Abstract

This study investigates the vibration characteristics induced by single-phase flow at low velocities within helical coiled tube, encompassing laminar and turbulent flow transition regimes. Modal experiments were conducted to ascertain the natural frequencies in the radial and vertical directions within the helical coiled tube. The influence of fluid mass in tube on vibration was considered, revealing the fluid mass has a greater influence on the vibration frequency in the vertical direction. When the coil was filled with water, the radial natural frequency decreased by 0.1 Hz, while the vertical natural frequency decreased by 0.8 Hz.By simplifying the spiral coil into a spring system, the intrinsic causes of the influence of mass on the natural frequency are studied and verified with the experimental data. The results show that the radial natural frequency is only related to the local mass change of the pipe, while the vertical natural frequency is related to the static deformation of the system under the influence of gravity.By conducting single-phase flow induced vibration experiments inside the pipeline, the radial and vertical vibration response characteristics were obtained, and the modal experimental results were analyzed. Findings indicated larger vibration displacements when laminar flow prevailed within the tube, with radial RMS (Root Mean Square) at 10.1 μm and vertical RMS at 14.5 μm.
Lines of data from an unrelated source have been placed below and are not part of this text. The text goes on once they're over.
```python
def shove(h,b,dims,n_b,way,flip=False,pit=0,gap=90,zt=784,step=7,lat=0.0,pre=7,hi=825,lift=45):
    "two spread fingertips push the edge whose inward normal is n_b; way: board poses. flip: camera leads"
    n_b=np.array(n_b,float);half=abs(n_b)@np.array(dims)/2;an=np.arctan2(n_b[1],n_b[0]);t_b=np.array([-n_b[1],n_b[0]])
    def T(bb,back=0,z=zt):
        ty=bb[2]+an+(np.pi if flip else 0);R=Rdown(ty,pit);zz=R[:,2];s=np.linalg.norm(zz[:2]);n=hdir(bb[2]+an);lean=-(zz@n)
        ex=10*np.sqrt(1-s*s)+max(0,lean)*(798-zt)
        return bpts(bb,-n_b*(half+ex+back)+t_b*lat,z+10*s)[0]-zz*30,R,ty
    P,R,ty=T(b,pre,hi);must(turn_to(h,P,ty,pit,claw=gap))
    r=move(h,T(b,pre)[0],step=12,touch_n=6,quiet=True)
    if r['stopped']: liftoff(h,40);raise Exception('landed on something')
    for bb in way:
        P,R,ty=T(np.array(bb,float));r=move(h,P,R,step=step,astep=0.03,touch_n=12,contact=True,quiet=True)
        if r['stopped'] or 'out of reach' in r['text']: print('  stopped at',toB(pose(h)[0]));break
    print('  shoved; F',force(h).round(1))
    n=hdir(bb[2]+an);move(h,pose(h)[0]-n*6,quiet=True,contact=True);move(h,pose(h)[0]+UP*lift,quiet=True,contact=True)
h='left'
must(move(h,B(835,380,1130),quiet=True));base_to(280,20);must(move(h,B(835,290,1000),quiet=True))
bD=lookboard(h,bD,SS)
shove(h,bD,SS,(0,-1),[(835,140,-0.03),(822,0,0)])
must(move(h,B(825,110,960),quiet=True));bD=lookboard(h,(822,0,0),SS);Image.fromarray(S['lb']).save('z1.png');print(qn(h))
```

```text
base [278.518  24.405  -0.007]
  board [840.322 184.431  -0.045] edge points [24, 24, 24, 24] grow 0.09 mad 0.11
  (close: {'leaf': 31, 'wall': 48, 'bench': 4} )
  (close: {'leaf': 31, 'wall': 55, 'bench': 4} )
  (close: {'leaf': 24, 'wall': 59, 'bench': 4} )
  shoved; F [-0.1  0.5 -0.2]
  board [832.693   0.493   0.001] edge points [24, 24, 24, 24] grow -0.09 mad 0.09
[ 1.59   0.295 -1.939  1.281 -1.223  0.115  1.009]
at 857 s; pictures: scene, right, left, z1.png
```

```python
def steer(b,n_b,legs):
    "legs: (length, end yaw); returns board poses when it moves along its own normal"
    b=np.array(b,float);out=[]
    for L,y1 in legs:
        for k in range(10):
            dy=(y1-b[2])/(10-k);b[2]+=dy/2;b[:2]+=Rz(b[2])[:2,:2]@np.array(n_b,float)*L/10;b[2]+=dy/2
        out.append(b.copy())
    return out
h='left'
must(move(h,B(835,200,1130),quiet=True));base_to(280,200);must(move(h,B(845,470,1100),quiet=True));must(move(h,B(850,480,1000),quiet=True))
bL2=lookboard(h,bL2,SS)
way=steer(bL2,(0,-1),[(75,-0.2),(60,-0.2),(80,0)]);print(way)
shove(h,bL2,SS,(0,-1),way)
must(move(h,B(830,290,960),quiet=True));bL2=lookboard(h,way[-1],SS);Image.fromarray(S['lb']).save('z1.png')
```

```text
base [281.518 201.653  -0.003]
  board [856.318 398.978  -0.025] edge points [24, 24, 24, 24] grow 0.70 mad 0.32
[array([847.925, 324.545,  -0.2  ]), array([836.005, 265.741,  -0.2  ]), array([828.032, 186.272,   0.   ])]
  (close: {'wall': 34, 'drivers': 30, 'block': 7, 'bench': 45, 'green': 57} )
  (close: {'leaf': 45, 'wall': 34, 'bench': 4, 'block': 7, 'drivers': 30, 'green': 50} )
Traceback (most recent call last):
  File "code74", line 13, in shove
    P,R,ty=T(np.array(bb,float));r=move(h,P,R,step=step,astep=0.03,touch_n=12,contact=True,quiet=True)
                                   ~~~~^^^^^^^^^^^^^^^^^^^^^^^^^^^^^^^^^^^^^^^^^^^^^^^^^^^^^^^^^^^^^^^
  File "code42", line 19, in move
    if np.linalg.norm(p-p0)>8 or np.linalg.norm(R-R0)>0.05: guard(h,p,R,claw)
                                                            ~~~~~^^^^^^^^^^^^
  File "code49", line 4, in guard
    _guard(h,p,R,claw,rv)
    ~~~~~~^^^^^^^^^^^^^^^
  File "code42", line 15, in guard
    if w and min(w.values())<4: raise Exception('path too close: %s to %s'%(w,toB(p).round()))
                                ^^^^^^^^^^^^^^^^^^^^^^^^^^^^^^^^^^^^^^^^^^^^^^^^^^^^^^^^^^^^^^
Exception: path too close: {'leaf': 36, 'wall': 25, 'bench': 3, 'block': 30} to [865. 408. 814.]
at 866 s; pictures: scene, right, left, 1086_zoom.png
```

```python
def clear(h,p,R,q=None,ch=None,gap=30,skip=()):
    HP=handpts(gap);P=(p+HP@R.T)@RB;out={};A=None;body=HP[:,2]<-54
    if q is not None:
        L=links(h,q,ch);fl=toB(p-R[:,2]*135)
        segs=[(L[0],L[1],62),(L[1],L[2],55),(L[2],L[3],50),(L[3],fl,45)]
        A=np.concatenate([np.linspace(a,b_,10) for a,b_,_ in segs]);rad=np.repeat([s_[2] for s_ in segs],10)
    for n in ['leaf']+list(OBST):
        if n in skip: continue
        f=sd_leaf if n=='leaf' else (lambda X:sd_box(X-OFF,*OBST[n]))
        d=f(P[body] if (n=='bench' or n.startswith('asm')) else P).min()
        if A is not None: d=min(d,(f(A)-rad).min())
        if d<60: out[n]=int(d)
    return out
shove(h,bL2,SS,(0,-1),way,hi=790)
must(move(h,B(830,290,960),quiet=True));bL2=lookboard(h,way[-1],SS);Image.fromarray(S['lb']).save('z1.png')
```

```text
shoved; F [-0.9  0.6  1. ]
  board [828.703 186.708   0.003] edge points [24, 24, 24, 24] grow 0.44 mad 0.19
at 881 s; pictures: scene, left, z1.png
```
After the transition to turbulent flow, significant reductions in vibration displacements were observed, reducing the radial RMS to 2.3 μm and vertical RMS to 5.5 μm.Based on statistical and frequency-domain analysis methods, the influence mechanism of secondary flow on the vibration of helical coils at low flow rates was revealed, and the importance of friction coupling was clarified. Moreover, this study considered the impact of fluid viscosity on vibration response and experimentally validated the critical role of friction coupling in exciting secondary flows.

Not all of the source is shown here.